June 14th, 2024 | 6:15

Bilbao

Sabadell is already negotiating and is beginning to discuss the numbers presented by BBVA in public

Jesus Carames

May 17, 2024 | 11:15 a.m.

The battle for the merger between BBVA and Banco Sabadell has taken a significant turn with the recent hostile takeover proposal by BBVA. After Sabadell's initial refusal, BBVA has decided to take its offer directly to the shareholders of the Catalan entity, in a move that reflects the determination of the bank chaired by Carlos Torres to consolidate its position in the Spanish market.

The BBVA offer

BBVA has proposed a share exchange that consists of offering 1 new BBVA share for every 4,83 Banco Sabadell shares. This offer, based on the closing price of April 29, represents a 30% premium and values ​​Banco Sabadell at approximately 12.277 million euros. According to BBVA, the cost of restructuring the merger is estimated at 1.450 million euros, with synergies valued at 850 million euros. This cost would have a negative impact on capital of 30 basis points.
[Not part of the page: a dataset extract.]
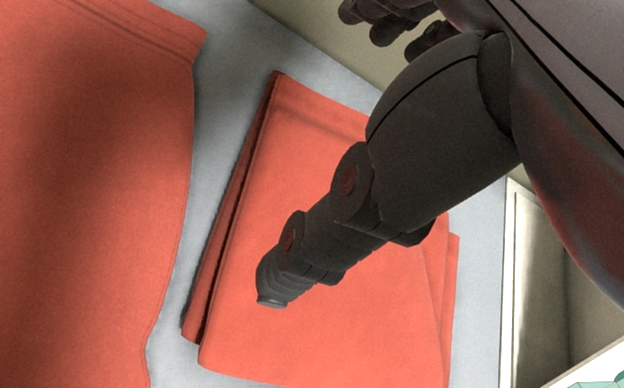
Carlos Torres, president of BBVA, has defended that the ratio of restructuring costs and synergies achieved is 1,8 times, which he considers a very attractive offer for Banco Sabadell shareholders.

Banco Sabadell's response

The board of directors of Banco Sabadell, led by César González-Bueno, has rejected BBVA's offer. According to González-Bueno, the board applied a corrective factor and concluded that the correct multiple would be three times, instead of the 1,8 estimated by BBVA. Furthermore, González-Bueno has pointed out that the impact estimated by BBVA does not include the breakup of joint-ventures, such as those that Sabadell has with Amundi in asset management and with Zurich in bancassurance, which would significantly increase the cost of the operation.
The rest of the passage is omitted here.